我妈晕车晕得厉害,我和妹妹是间歇性晕车,心情好就不晕。尤其是妹妹,一看我妈吐了,她跟着也“哇哇”吐个不停,但只有一条,往她嘴里塞个话梅,她就再也不吐了。我看着眼馋,就也假装要“哇哇哇”不停地表演半天,直到我爸也往我嘴里塞颗话梅为止。
我们要坐汽车到芜湖或者安庆,然后再坐到南通的轮船。轮船都是半夜的,我们必须在码头附近找个旅馆歇一歇。我记得我们住了一间有四张床的房间,我和妹妹快乐的发疯,一人跳上一张床又蹦又跳,我爸就喝止我们下来,因为我们只住其中的两张,再来了人,还是要给旁人住的。于是我和妹妹就齐刷刷盼望着这个房间再也不要进别人来打扰我们一人一张床的雅兴。
我妈晕车晕得七荤八素了,当然是带不住我们姐妹俩的,我爸就带着我出门找吃的,我吃到了有生以来最好吃的青椒炒肉丝,那青椒一点儿也不辣,炒得绿油油的,跟白嫩苗条的肉丝一起相亲相爱地躺在盘子里,哇,我连吃了三碗米饭。
吃完了晚饭,我爸又安排我和妹妹去洗澡,我们头一次用莲蓬头,两人在公共卫生间里玩得不亦乐乎,最后我爸我妈就只能洗冷水澡了。

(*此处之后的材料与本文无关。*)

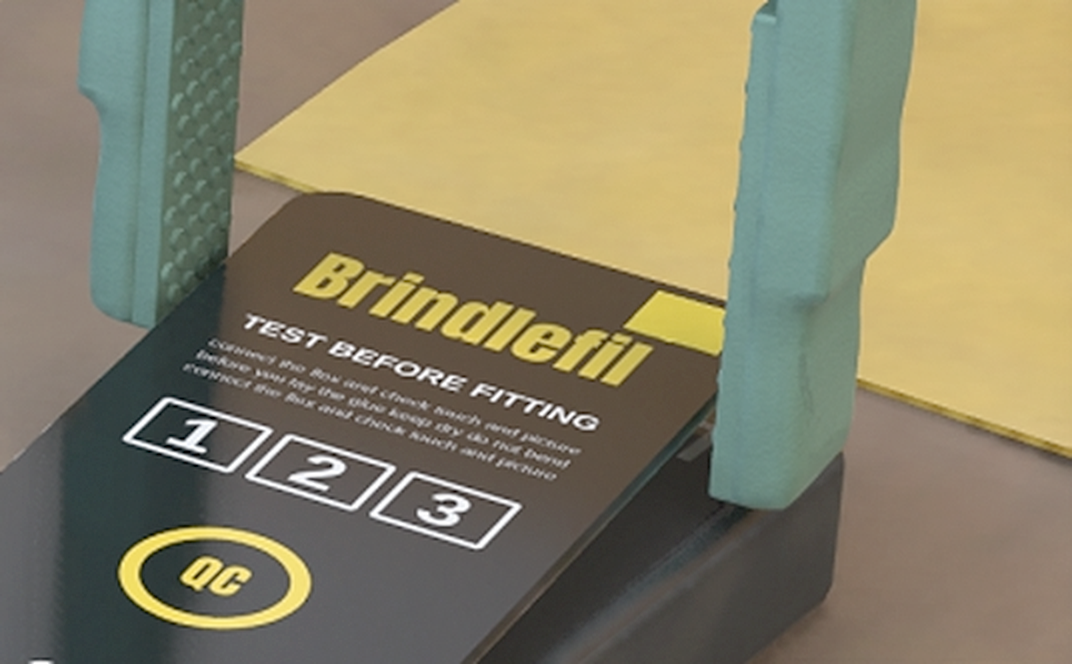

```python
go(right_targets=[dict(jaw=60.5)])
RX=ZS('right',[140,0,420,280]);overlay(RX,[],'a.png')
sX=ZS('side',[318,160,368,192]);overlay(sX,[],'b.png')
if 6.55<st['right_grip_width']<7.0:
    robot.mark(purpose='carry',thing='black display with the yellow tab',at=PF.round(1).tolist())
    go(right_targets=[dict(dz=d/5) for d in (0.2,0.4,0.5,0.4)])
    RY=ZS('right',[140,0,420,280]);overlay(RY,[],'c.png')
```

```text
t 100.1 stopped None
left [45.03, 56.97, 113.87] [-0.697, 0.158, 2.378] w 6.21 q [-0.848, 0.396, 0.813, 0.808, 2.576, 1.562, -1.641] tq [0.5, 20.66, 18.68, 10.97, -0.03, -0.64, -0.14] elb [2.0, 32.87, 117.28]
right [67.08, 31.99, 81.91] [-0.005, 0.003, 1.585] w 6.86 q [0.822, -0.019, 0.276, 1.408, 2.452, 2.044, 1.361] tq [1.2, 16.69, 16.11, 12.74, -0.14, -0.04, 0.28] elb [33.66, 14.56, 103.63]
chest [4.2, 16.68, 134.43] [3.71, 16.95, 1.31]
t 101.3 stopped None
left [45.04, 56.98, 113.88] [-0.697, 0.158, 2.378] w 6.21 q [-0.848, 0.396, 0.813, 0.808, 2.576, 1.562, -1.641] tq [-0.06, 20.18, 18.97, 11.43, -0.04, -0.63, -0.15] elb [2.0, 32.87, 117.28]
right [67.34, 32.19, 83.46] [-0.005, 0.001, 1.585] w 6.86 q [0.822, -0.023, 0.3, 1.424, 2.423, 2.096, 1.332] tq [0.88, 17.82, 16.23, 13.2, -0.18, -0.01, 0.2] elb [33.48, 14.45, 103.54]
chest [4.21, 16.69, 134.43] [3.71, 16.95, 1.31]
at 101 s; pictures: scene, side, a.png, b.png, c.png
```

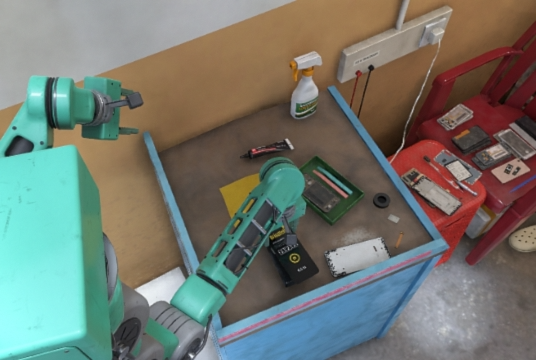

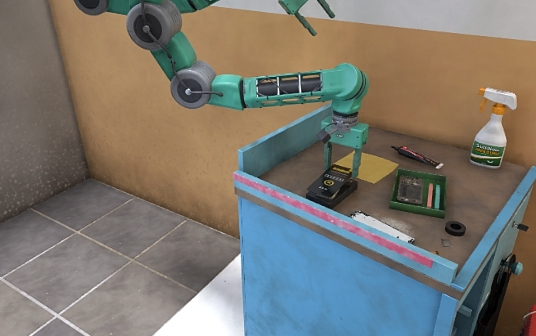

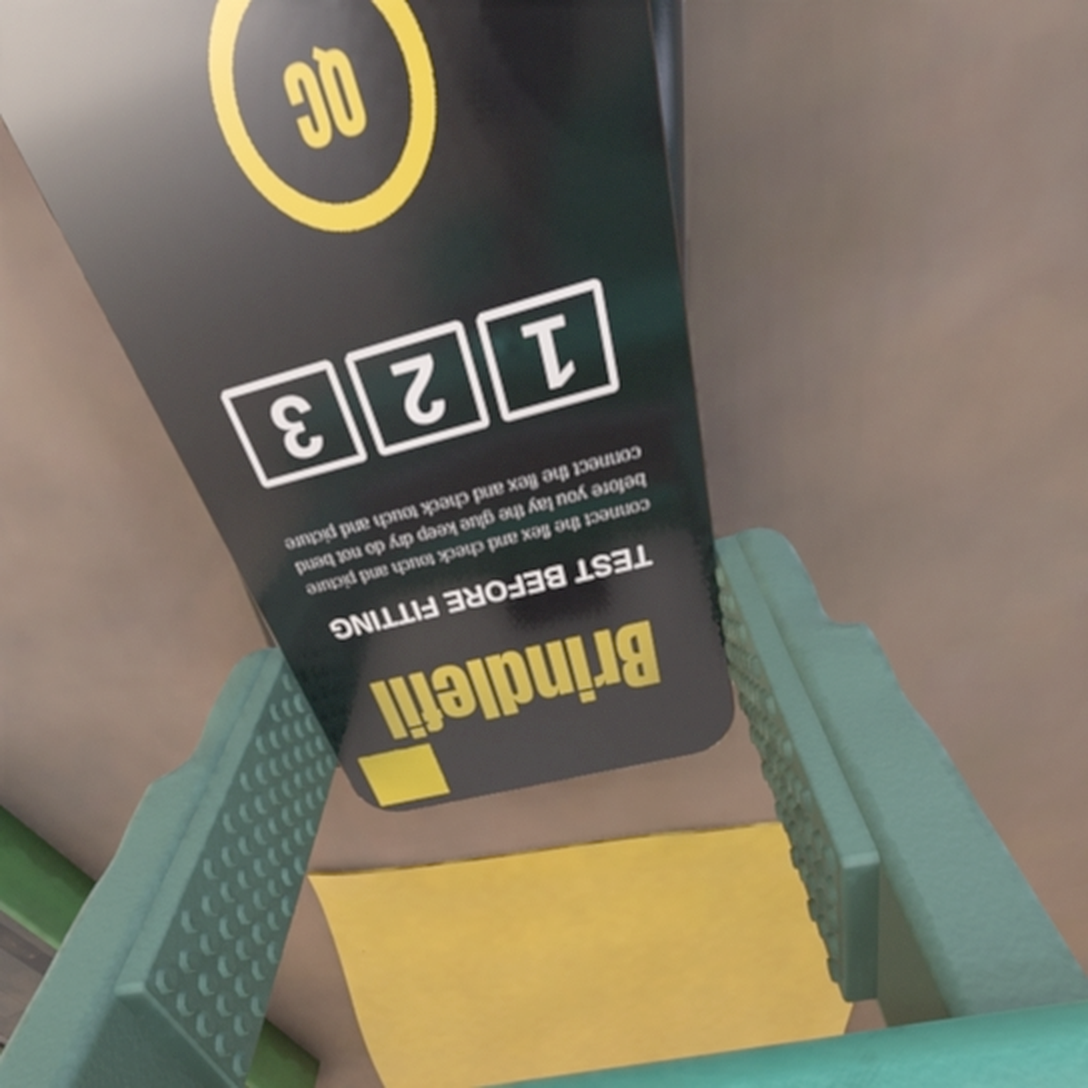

才八点钟,爸爸就让我们睡觉,因为是半夜的船,他担心我们会起不来。他真是多心了,我兴奋的一点儿也不想睡,这股子兴奋劲儿一直持续到我们到了老家,我跟我妈说:妈妈,为什么我的眼皮这么重啊,都要掉下来了。我妈笑咪咪带我去外婆床上,我一躺下就睡着了,一直睡到第二天中午。

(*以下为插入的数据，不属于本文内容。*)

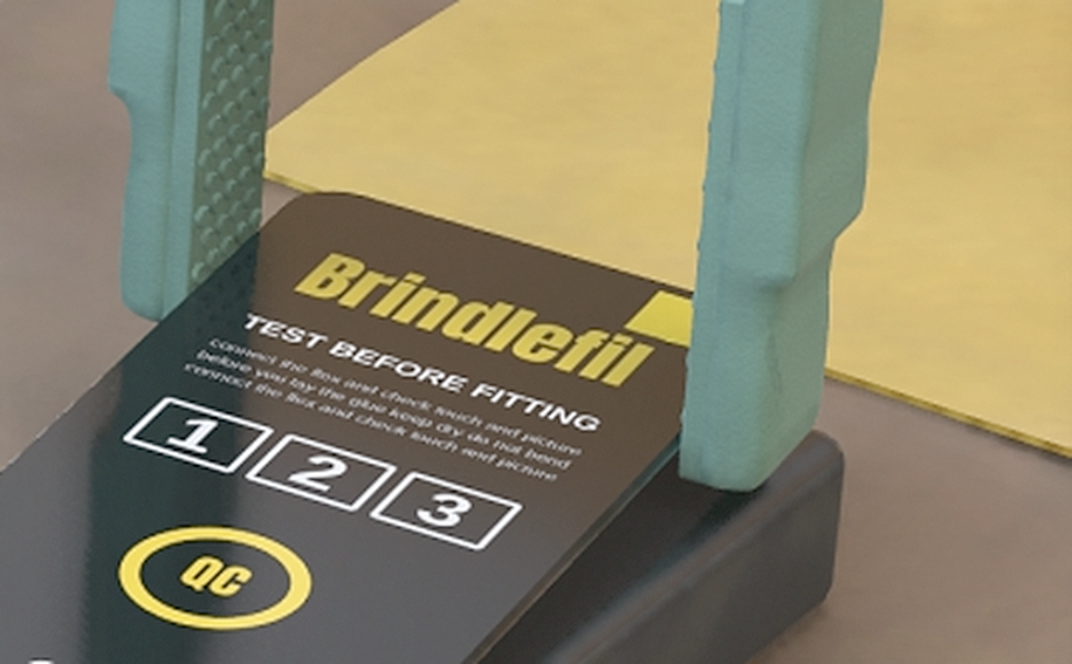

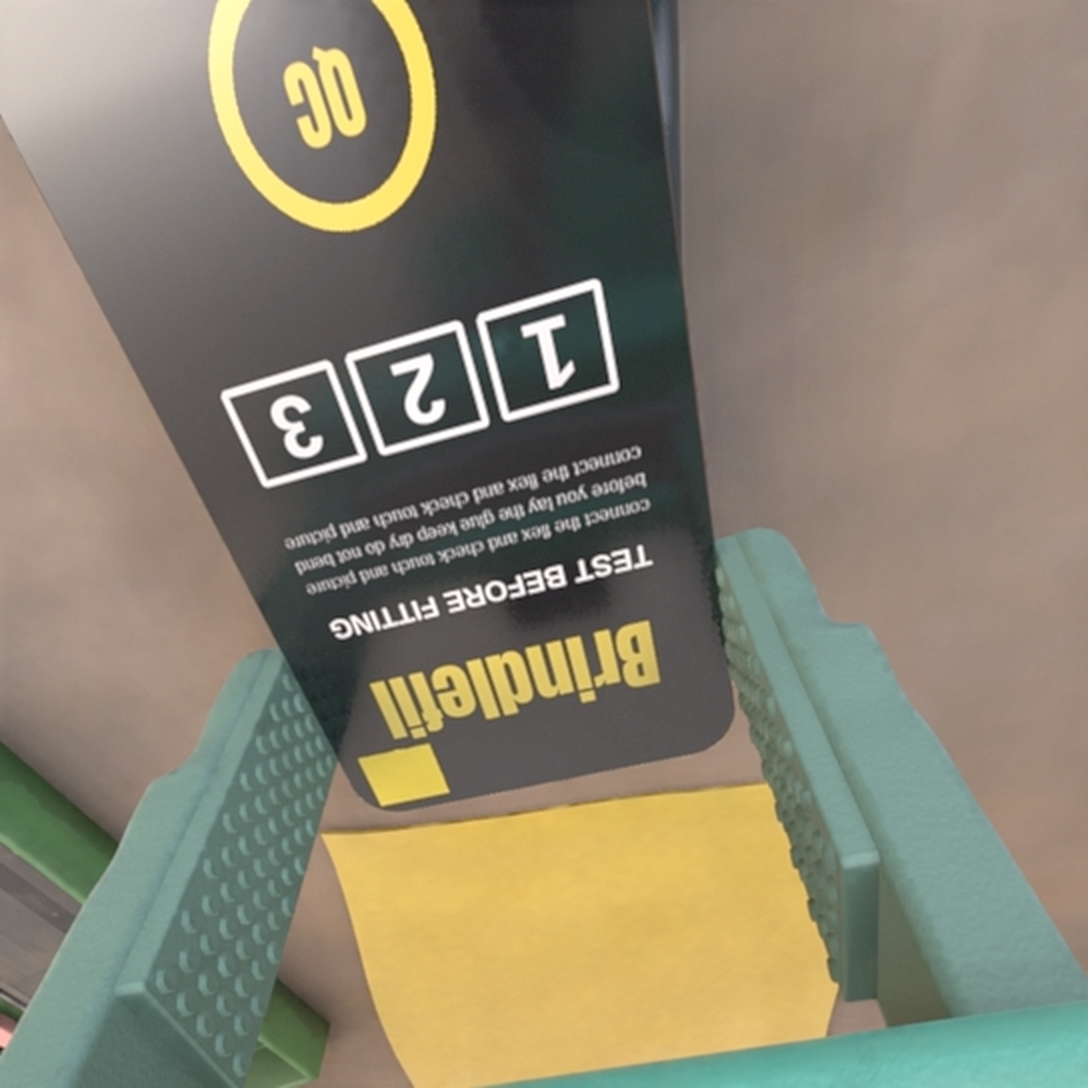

这么多行李,还有个四五岁的妹妹,爸妈肯定是顾不上我的。而我居然能背起两个跟我差不多大的包,在检票的时候从容自如地逃过了检票员的眼睛。一直到我长大了,提到这事儿,爸妈还夸我聪明机智。两个大包中间夹着个孩子,谁能想到这两个移动的大包是一个孩子背起来的呢?
船上的床小得可怜,妹妹当然是要跟妈妈睡的,我就只好跟爸爸倒腿睡,可他的脚实在太臭了,我捏着鼻子都无济于事。憋气吧,又怕把自己给憋死了。就动不动往船舱外面跑。好在那年月人贩子还不猖獗,我在甲板上欢快地像条进了大海的鱼儿。又不怯生,见着好奇的都会凑上去瞅一眼,没半天功夫,半个船舱的大人们都晓得我是谁了,我妈扯着嗓子喊:——洪焍,你又跑哪儿去了?
在旅途中的我妈就是皇太后,我爸对她言听计从。她一喊,我爸就跑出来寻我,经常寻着寻着,就带我一起趴到船舷上指着岸边告诉我这是到了哪儿,又或者指着滔滔江水说江里有难得一见的江猪,后来我才晓得江猪其实就是江豚。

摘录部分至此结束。